Однако она не позволила себя переубедить, да и я не сумел настоять на своем, нечем было отговариваться. И мы продолжали обедать — после супа на стол Топлечка подала картофель, мясо и салат и все полоскала язык своим «господом» и «Южеком».
— Господи, Южек, как ты считаешь, Краснуху можно запрячь?
— Отчего ж нет, — ответил я и принялся объяснять Тунике: — Бычки еще молодые, чтоб их в горы таскать. У них раз пять коленки подогнутся, пока до дому дойдут.

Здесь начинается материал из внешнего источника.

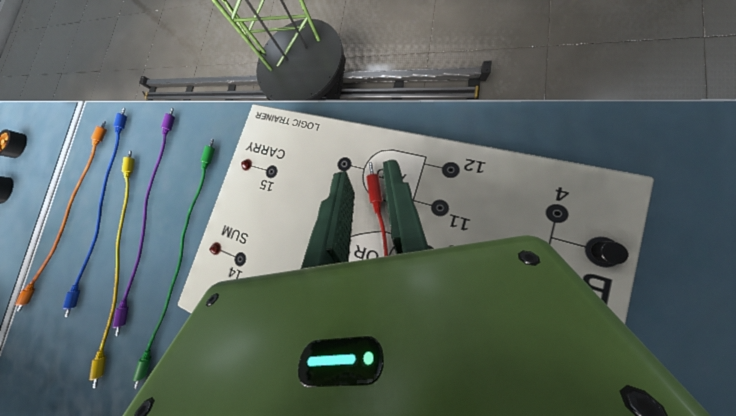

— Господи, правду ты говоришь.
«Господи, золотую правду ты говоришь!» — пропела бы Хана, а Туника не произнесла ни слова, только положила ложку. Зато продолжала Топлечка:
— Господи, Южек, о выпивке-то мы совсем позабыли! Ступай-ка, принеси вина! Того, что в углу стоит. Ключ у меня, на вот тебе, остальное сам знаешь где, висит снаружи, на двери. Налей целый кувшин! Господи, как пить хочется! Тебе тоже, Южек? Господи, господи!
«Господь вас благослови!» — сказала бы Хана, вставая из-за стола и выходя, как это сделала Туника без единого слова.

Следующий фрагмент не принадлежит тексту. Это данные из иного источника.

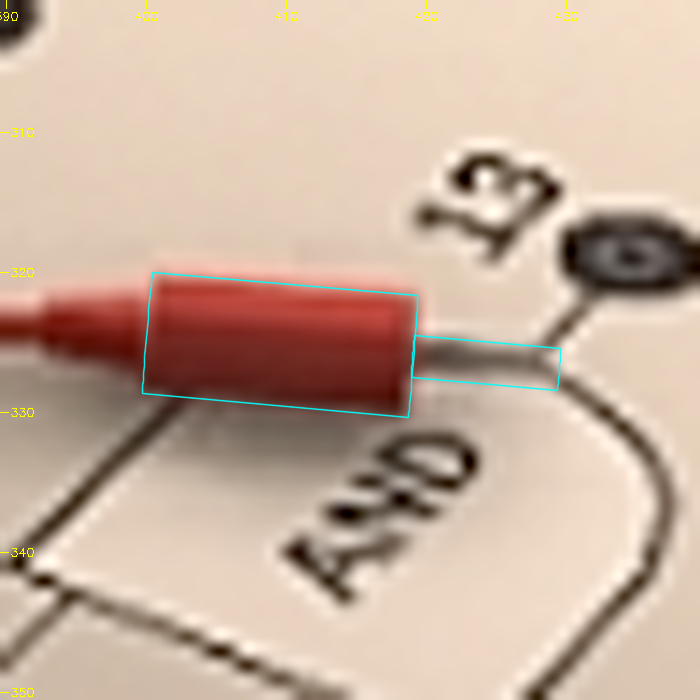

Это и привело к тому, что перестал я на людях показываться, даже домой больше не ходил. На людях, в селе, я избегал Топлечку, а дома было иначе. Я помогал ей вести хозяйство — она ведь нуждалась в моей помощи.
А в те времена, сразу после, войны, трудно было усидеть дома. И если прежде я любил ходить на разные собрания, где и на девчат можно поглядеть, да и о доме своем позабыть, то теперь, со смертью Топлека, носа никуда не показывал; да и времена стояли такие, будто кругом поганых грибов наелись, никогда в точности не угадать, на чем стоишь. Люди всякое толковали: будто скот забирать будут и землю, а «у тех, кто кое-что имеет, кое-что подкопил», все отнимут, а народ ушлют в Сербию. До того, что монастырские виноградники заберут или баронские земли делить станут, людям особого дела не было. Баронские поля и луга и так испокон веку у бедняков в пользовании находились, а что монахи оскудеют и вовсе опасаться не приходилось — в мире достаточно найдется глупых баб! Иное дело, когда речь шла о твоей земле и о тебе. Штрафела после недавнего скандала рот уже не раскрывал, только лукаво посмеивался, когда его угощали, и намекал, что он-то, дескать, знает, как ему поступать, а люди на своей шкуре скоро почувствуют, что и как — это означало, что не будет так, как бы следовало быть. А все это еще потому говорили, чтоб человека не оставлять в покое, чтоб не сидел он у себя дома, а ходил бы на всякие разные собрания; только там можно было разузнать, как обстоят дела. И вот в ту зиму и состоялось то собрание, на котором Штрафела получил свое — получил сполна и навсегда.